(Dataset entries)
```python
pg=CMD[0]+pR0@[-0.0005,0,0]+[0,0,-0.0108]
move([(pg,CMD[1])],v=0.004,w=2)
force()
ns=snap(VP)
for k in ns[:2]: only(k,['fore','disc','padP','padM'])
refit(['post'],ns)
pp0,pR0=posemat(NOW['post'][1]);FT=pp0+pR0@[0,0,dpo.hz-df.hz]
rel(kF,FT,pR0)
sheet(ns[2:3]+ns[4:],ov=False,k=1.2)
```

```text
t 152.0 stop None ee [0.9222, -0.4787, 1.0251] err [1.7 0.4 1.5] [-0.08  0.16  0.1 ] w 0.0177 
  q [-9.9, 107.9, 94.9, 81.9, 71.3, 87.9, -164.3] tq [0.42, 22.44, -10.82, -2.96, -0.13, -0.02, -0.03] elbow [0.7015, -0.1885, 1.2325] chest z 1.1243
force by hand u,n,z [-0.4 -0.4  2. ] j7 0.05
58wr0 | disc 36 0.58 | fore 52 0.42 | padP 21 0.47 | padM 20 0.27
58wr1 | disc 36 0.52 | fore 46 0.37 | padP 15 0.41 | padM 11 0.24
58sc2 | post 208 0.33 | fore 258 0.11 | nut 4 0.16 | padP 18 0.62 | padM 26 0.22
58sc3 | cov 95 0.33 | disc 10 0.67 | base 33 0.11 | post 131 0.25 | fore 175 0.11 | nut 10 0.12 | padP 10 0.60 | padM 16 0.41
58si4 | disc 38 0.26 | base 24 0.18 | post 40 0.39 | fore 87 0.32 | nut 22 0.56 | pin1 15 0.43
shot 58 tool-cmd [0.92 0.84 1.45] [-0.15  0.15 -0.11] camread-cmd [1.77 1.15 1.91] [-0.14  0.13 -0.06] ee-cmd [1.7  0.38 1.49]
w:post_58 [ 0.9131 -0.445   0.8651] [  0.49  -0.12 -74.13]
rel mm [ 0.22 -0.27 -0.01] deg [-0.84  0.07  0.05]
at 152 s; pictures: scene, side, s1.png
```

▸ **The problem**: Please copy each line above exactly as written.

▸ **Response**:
```python
pg=CMD[0]+pR0@[-0.0005,0,0]+[0,0,-0.0108]
move([(pg,CMD[1])],v=0.004,w=2)
force()
ns=snap(VP)
for k in ns[:2]: only(k,['fore','disc','padP','padM'])
refit(['post'],ns)
pp0,pR0=posemat(NOW['post'][1]);FT=pp0+pR0@[0,0,dpo.hz-df.hz]
rel(kF,FT,pR0)
sheet(ns[2:3]+ns[4:],ov=False,k=1.2)
```

```text
t 152.0 stop None ee [0.9222, -0.4787, 1.0251] err [1.7 0.4 1.5] [-0.08  0.16  0.1 ] w 0.0177 
  q [-9.9, 107.9, 94.9, 81.9, 71.3, 87.9, -164.3] tq [0.42, 22.44, -10.82, -2.96, -0.13, -0.02, -0.03] elbow [0.7015, -0.1885, 1.2325] chest z 1.1243
force by hand u,n,z [-0.4 -0.4  2. ] j7 0.05
58wr0 | disc 36 0.58 | fore 52 0.42 | padP 21 0.47 | padM 20 0.27
58wr1 | disc 36 0.52 | fore 46 0.37 | padP 15 0.41 | padM 11 0.24
58sc2 | post 208 0.33 | fore 258 0.11 | nut 4 0.16 | padP 18 0.62 | padM 26 0.22
58sc3 | cov 95 0.33 | disc 10 0.67 | base 33 0.11 | post 131 0.25 | fore 175 0.11 | nut 10 0.12 | padP 10 0.60 | padM 16 0.41
58si4 | disc 38 0.26 | base 24 0.18 | post 40 0.39 | fore 87 0.32 | nut 22 0.56 | pin1 15 0.43
shot 58 tool-cmd [0.92 0.84 1.45] [-0.15  0.15 -0.11] camread-cmd [1.77 1.15 1.91] [-0.14  0.13 -0.06] ee-cmd [1.7  0.38 1.49]
w:post_58 [ 0.9131 -0.445   0.8651] [  0.49  -0.12 -74.13]
rel mm [ 0.22 -0.27 -0.01] deg [-0.84  0.07  0.05]
at 152 s; pictures: scene, side, s1.png
```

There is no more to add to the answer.